- Born: 1979 (age 46–47) Runcorn, Cheshire, England
- Occupations: Screenwriter; television producer; script editor;
- Years active: 1994–present

= Susan Nickson =

English screenwriter, television producer and script editor

Susan Nickson (born 1979) is an English screenwriter and executive producer.

==Early life==
Nickson was raised in Runcorn, Cheshire, where she attended The Grange School.

==Career==
Nickson began her career aged 14 when she won the Lloyds Bank Film Challenge with a ten-minute short film called Buddah's Legs. In 1995, her half-hour satirical comedy Life's a Bitch, starring Sean Hughes and Kathy Burke, aired on Channel 4.

Her first original sitcom, Two Pints of Lager and a Packet of Crisps, ran for ten years, across nine series, with Nickson writing the majority of the episodes. The series enjoyed enormous popular success, helping to launch the careers of its stars Sheridan Smith, Ralf Little and Will Mellor.
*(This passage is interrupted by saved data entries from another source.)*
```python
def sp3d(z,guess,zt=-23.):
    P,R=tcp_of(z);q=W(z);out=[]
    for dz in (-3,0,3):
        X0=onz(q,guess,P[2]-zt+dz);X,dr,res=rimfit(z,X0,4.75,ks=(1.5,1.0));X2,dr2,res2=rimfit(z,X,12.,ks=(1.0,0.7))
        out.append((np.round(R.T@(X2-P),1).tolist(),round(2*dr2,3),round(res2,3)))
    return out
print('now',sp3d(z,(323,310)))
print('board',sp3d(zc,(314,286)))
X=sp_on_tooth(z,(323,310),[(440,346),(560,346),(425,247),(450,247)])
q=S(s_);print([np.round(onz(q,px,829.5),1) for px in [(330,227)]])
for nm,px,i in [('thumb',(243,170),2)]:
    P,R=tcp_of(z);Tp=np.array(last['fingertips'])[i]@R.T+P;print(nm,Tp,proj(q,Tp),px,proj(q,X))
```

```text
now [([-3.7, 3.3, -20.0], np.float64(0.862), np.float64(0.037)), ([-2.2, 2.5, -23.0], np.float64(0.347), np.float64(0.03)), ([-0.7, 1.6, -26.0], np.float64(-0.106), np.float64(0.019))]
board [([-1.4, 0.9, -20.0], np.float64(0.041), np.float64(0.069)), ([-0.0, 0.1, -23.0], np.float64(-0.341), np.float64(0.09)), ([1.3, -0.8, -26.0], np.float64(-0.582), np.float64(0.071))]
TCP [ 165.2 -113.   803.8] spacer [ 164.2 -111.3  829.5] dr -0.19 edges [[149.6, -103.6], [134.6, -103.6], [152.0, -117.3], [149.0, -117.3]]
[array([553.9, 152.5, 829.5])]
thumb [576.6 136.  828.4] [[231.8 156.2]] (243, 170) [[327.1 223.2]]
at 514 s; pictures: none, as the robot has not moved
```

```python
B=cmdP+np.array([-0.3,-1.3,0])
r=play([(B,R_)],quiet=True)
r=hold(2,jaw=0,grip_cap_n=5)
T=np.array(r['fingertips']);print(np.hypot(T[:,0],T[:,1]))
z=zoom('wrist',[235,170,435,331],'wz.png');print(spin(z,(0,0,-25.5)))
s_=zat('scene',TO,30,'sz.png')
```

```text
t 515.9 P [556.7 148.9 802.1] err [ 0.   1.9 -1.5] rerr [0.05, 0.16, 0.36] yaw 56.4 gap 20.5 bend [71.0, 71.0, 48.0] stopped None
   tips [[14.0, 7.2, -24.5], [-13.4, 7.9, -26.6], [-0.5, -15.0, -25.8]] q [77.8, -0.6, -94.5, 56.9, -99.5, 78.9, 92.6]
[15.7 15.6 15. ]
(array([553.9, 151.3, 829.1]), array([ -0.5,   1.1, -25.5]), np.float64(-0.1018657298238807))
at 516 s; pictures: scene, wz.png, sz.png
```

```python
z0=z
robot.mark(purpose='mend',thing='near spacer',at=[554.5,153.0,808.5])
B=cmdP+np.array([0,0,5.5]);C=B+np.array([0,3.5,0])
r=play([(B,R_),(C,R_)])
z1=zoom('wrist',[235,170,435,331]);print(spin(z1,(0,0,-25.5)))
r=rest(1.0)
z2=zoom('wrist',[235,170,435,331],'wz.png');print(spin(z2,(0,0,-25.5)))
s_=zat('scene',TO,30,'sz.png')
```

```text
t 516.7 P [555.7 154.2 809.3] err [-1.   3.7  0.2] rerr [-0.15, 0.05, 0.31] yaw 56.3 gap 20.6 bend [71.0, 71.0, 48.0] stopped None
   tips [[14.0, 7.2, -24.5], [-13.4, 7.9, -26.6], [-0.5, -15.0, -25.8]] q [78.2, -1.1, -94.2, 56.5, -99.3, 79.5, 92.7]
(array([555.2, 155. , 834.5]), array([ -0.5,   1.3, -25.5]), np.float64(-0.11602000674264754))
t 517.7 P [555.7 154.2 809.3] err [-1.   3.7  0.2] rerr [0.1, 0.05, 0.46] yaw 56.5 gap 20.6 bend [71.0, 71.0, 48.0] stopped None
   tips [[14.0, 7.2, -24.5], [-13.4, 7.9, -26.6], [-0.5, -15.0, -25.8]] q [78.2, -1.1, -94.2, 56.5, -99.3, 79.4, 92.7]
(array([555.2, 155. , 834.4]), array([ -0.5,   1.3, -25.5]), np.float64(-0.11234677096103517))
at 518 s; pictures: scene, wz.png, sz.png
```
It can still regularly be seen on BBC Three, and is currently available on BBC iPlayer.

Nickson also created the BBC Three sitcom Grownups, script-edited Coming of Age, and contributed episodes to series 11 and 12 of Birds of a Feather.

In 2022, her latest original series, Rosie Molloy Gives Up Everything, premiered on Sky Comedy.

==Personal life==
Nickson is a patron of Cheshire Autism Practical Support (ChAPS), which helps families navigating autism, having grown up with an autistic brother.